If I owned any cryptocurrencies now (though I never have), I’d dump them in an instant. But not because I have any inkling of where the price is likely to go in the next few weeks or months, as nobody really has.
Analytics firm SFOX has released a report that shows Bitcoin experienced a low correlation with more traditional investment assets like stocks and gold in the second half of 2019, but I see no surprise there — I mean, why would it?
Some crypto enthusiasts have been suggesting that makes it a good hedge investment, but sorry, what? If you’re worried about the volatility of your stocks portfolio, buy something far more volatile and unpredictable as a defence? That’s absurd. Followers of this ethereal nonsense seem desperate to find apparently rational reasons (reasons that use proper investing terminology like “hedge”) to justify it.
So what do I think you should do with your money instead?

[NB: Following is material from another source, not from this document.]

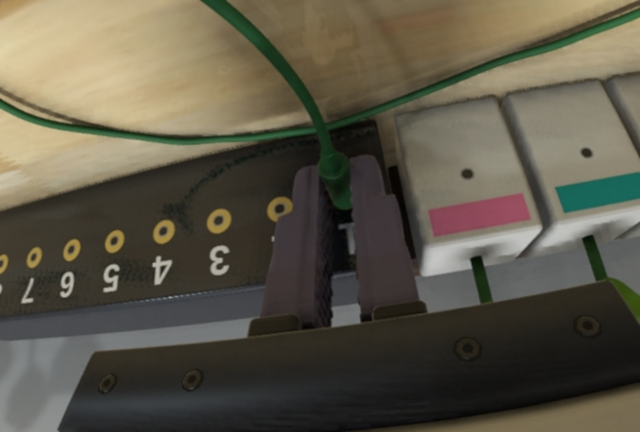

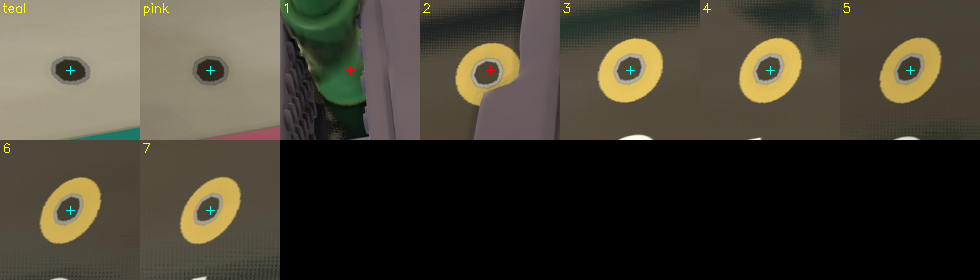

I could just say I’d invest it in stocks instead and leave it at that, but instead I’d like to mention a conversation I had recently about this very subject.
“You say you can’t tell where the Bitcoin price is going to go next week,” said the friend I was talking to, then asking “but how can you tell which shares are going to rise and fall next week instead?“
To me, that demonstrated a fundamental misunderstanding of investing in shares. This person saw both shares and Bitcoin as exactly the same kind of gamble on short-term pricing, and unfortunately a huge number of people in the UK seem to share that dangerous misapprehension.
The obvious answer is that I have no idea which shares are going to rise and which are going to fall next week, or next month, or over any short-term timescale. But the key differentiation between shares and crypto is that, the longer the timescale, the greater my confidence in the upward movement of shares.
That confidence is founded on two things. One is the historic record, with the UK stock market having beaten all other forms of investment for more than a century, and there’s a rationality behind it. Look at the vastly richer lifestyles we enjoy today than 100 years ago — that’s all down to the wealth generated by our free market companies.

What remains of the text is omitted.